La risposta ai grandi interrogativi sul collasso gravitazionale giunse, letteralmente, dalla lontana India. A bordo di un battello, il prestigiatore che avrebbe messo le mani dentro al cilindro cosmico aveva l'aspetto di un giovanissimo studente indiano: Subrahmanyan Chandrasekhar(1910-1995).

Nella primavera del 1930 il diciannovenne scienziato intraprese un viaggio dall'India a Cambridge per recarsi a studiare come allievo di Eddington; durante la traversata il giovane ricercatore si mise a fare alcuni calcoli sulle nane bianche e giunse a un risultato che lo lasciò alquanto sorpreso: se la nana bianca avesse avuto una massa superiore a 1.4 masse solari, allora il suo collasso sarebbe stato inarrestabile.

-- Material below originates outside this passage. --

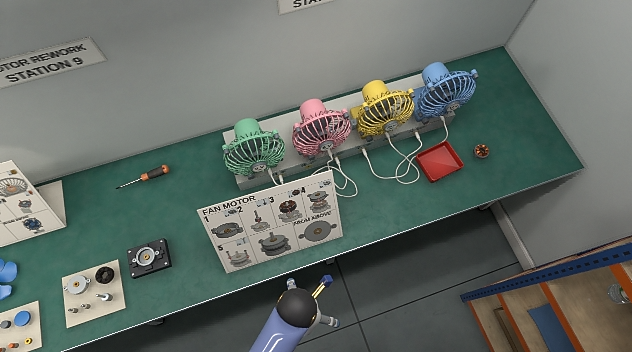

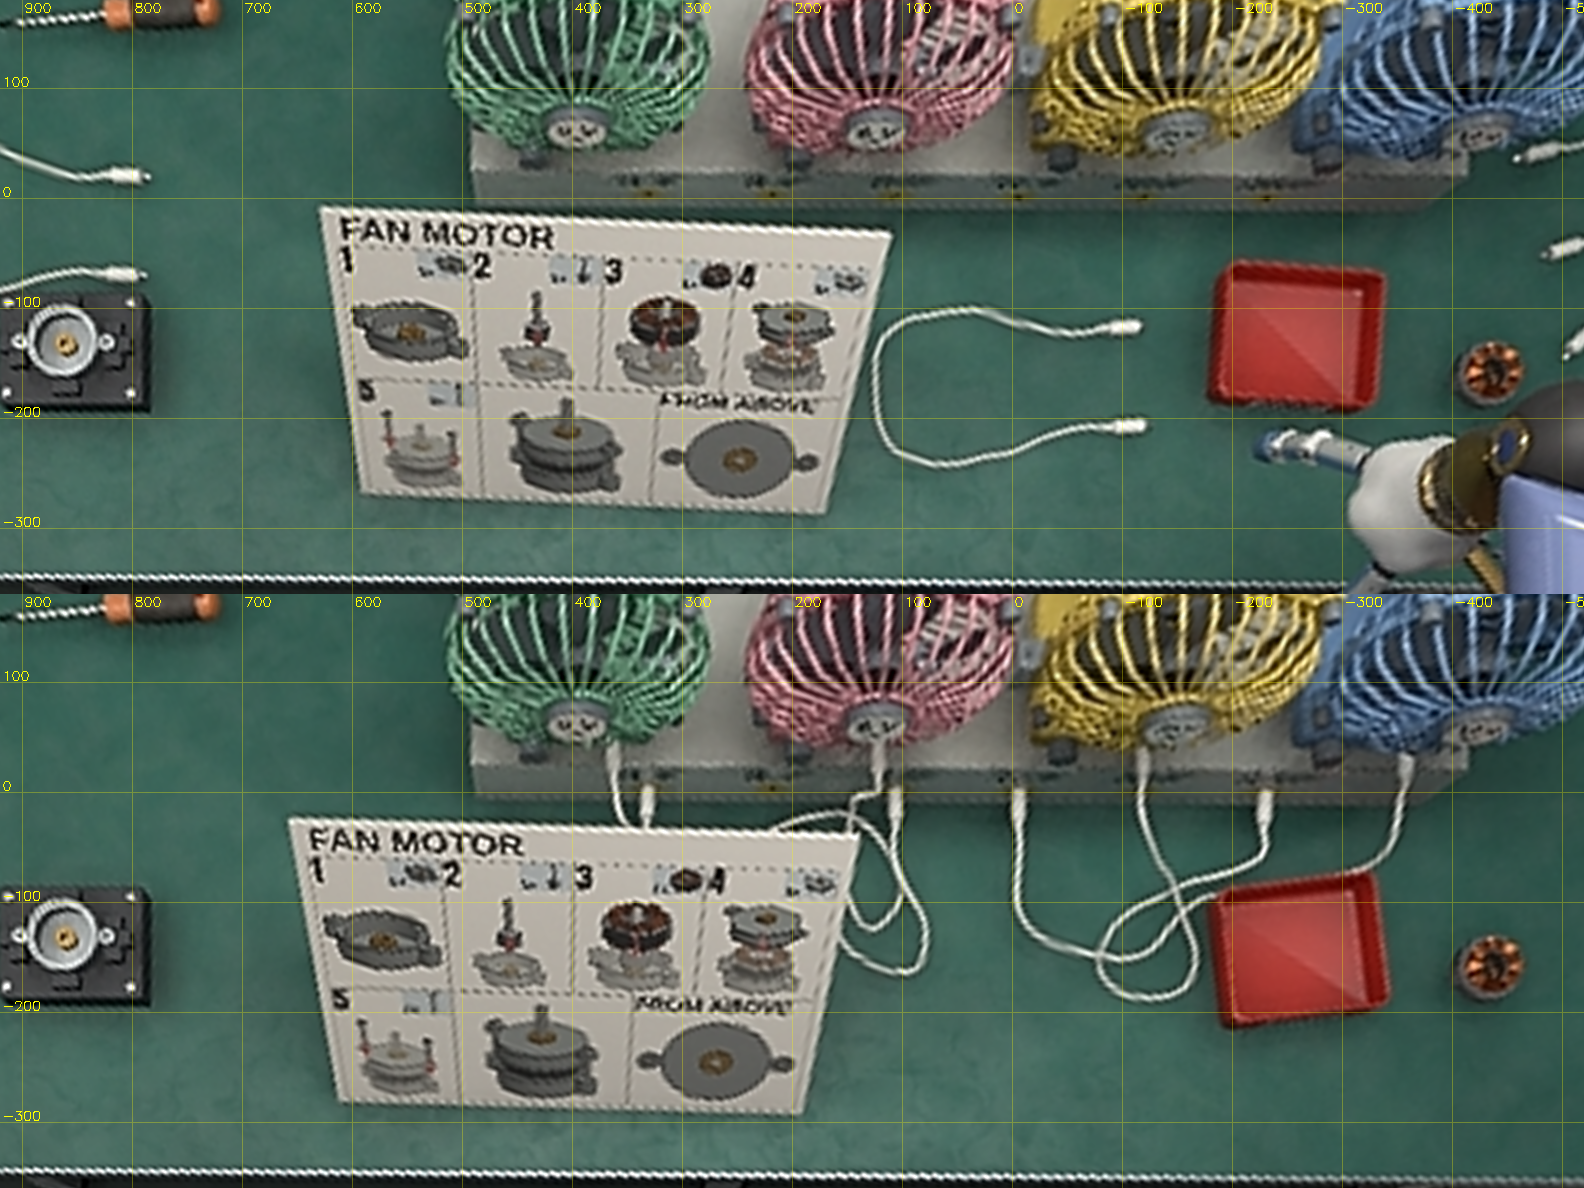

Un giovane Chandrasekhar Quando una stella finisce il suo combustibile nucleare non è più in grado di sorreggere il proprio peso e inizia a contrarsi. In questa fase le particelle tendono ad avvicinarsi le une con le altre fino a quando non interviene il principio di esclusione di Pauli che vieta, a certe particelle, di stare troppo vicine tra di loro. In altre parole si viene a creare una forza di repulsione che controbilancia la pressione gravitazionale. Il risultato trovato da Chandrasekhar dimostrò però che c'era un limite a questa repulsione, superato il quale la stella avrebbe continuato a collassare su se stessa. Il limite da lui trovato era strettamente legato alla massa della stella in fin di vita che lui valutò appunto in 1.4 masse solari.

Una volta sbarcato in Inghilterra, mostrò i suoi risultati ad alcuni astrofisici britannici, Fowler prima e Edward Arthur Milne (1896-1950) poi, che tuttavia li accolsero con una certa freddezza giudicandoli di scarsa importanza. Il risultato di Chandrasekhar trovò pubblicazione nella rivista americana Astrophysical Journal nel 1931, alla quale lo scienziato aveva proposto un breve articolo sui suoi risultati.

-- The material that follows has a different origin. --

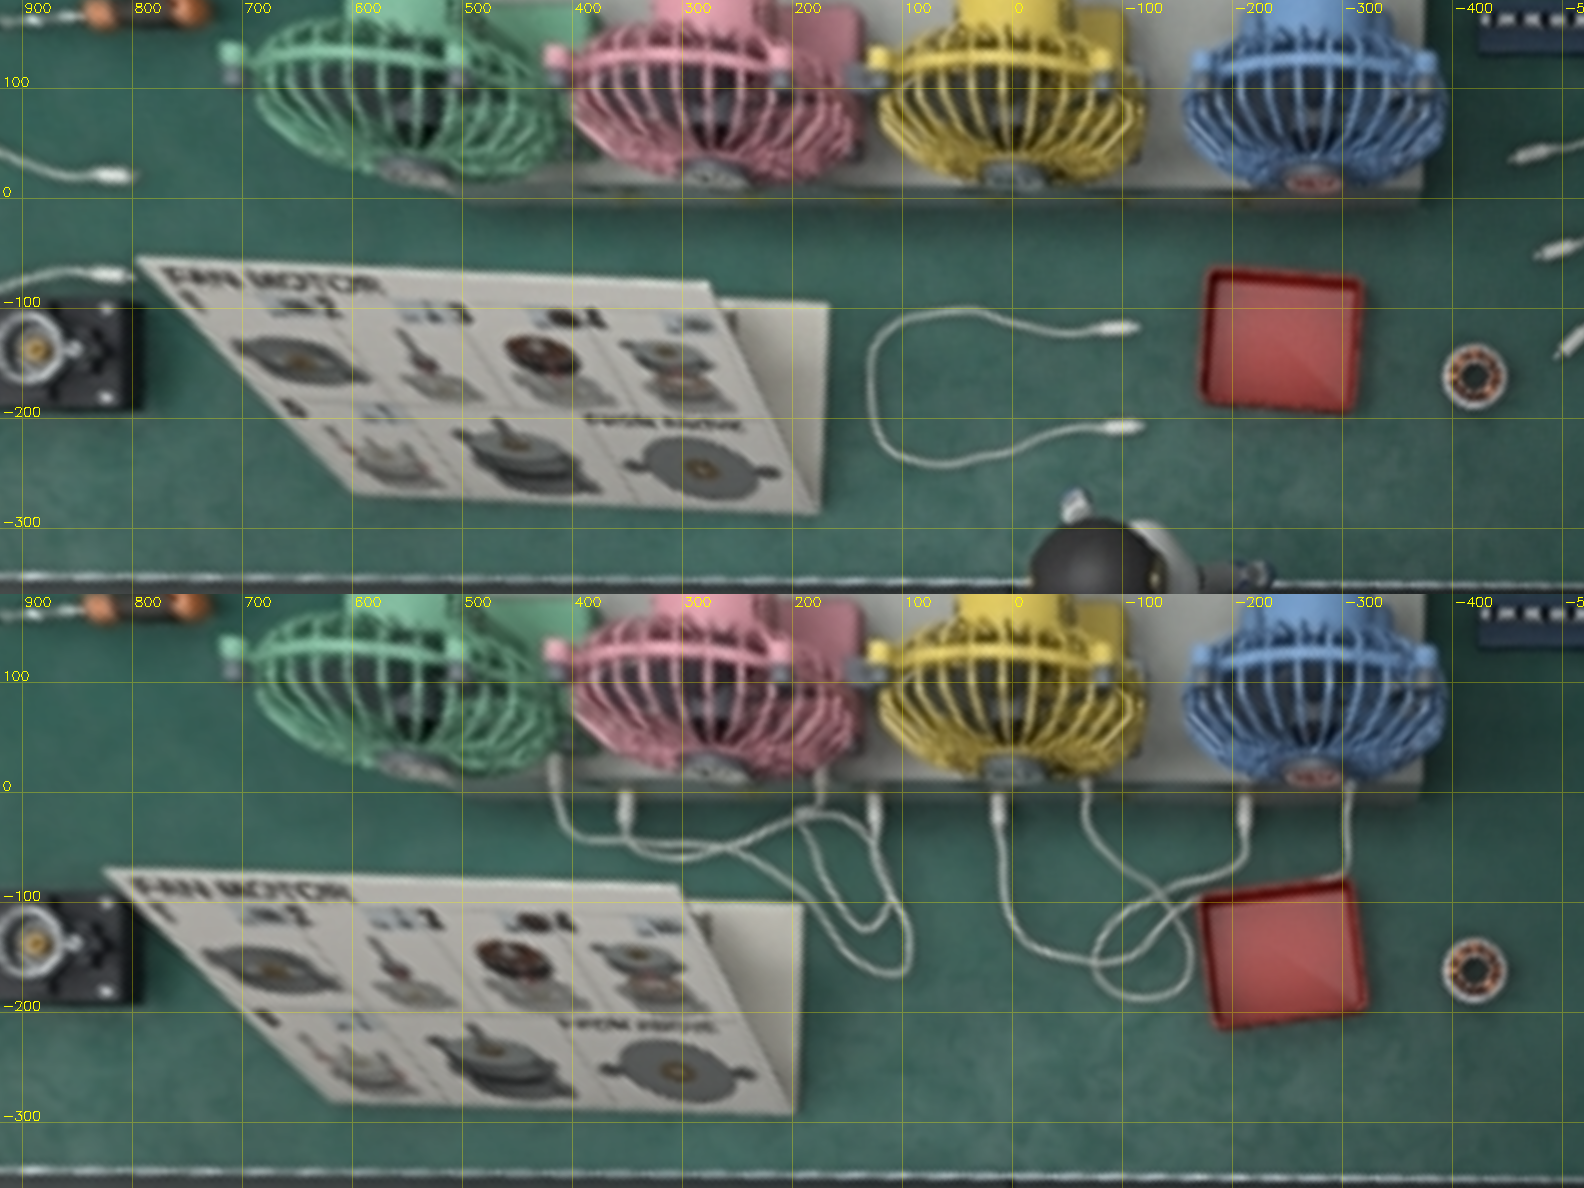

Come avrebbe ricordato lo stesso Chandrasekhar più di quaranta anni dopo, a quel tempo egli non aveva ben chiaro cosa quel risultato significasse ma soprattutto non riuscì a capire come Fowler avesse potuto giudicarlo di scarsa importanza.

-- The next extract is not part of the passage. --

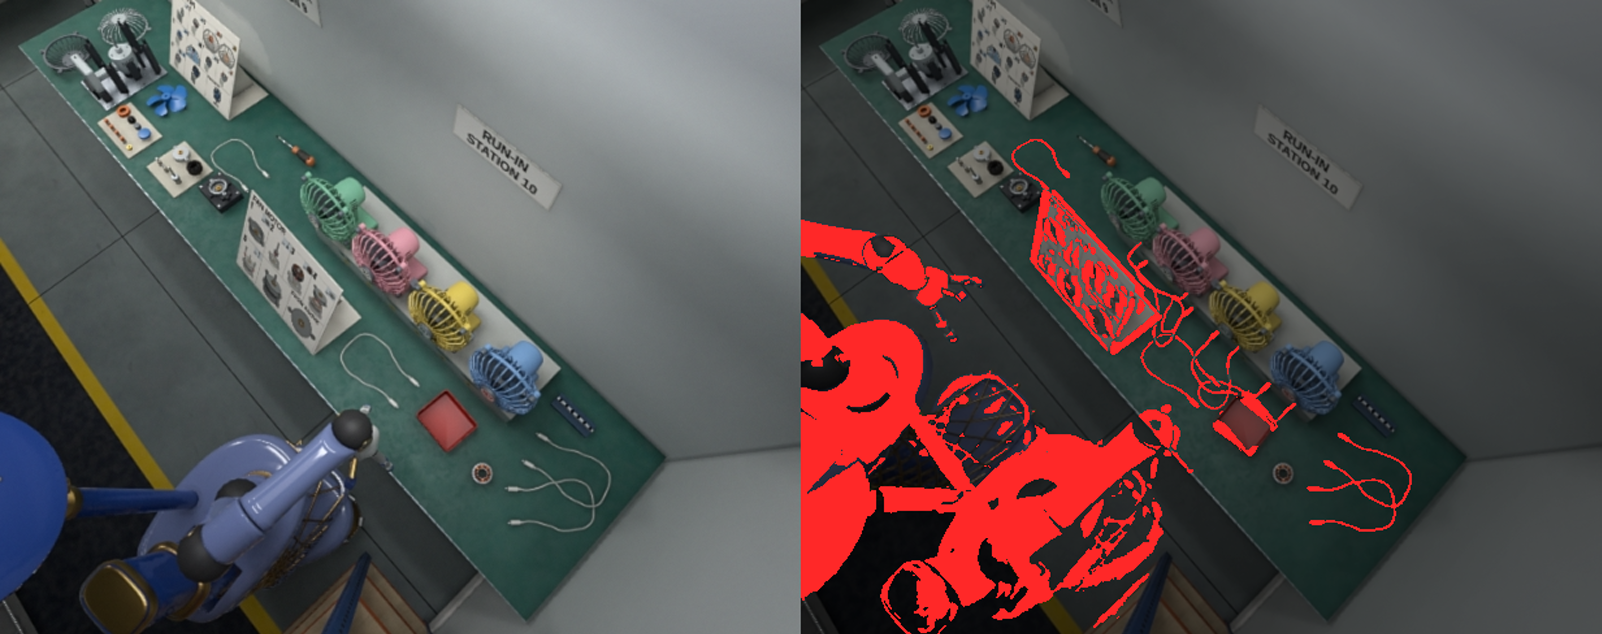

Quindi, fine (poco decorosa) della storia? Neanche per idea.

Altri scienziati giunsero alla conclusione dello studente indiano.

Uno di questi, uno dei mostri sacri del secolo, ricavò un risultato analogo a quello del giovane studente indiano che fu pubblicato nel 1931 con il titolo "Sulla teoria delle stelle". In questo lavoro, che portava la firma di Lev Davidovic Landau (1908-1968), si poteva leggere:

"Se realmente tali masse dovessero esistere…dobbiamo concludere che tutte le stelle più pesanti di 1.5 masse solari sicuramente posseggano regioni nelle quali le leggi della meccanica quantistica (e quindi della statistica quantistica) sono violate"

Landau concluse il proprio lavoro avanzando l'idea che potesse esistere un ulteriore stadio finale che avrebbe potuto raggiunto una stella di dimensioni molto più ridotte di una nana bianca. Il grande fisico russo aveva appena ipotizzato l'esistenza di corpi celesti che sarebbero stati osservati per la prima volta solo nel 1967: le stelle di neutroni.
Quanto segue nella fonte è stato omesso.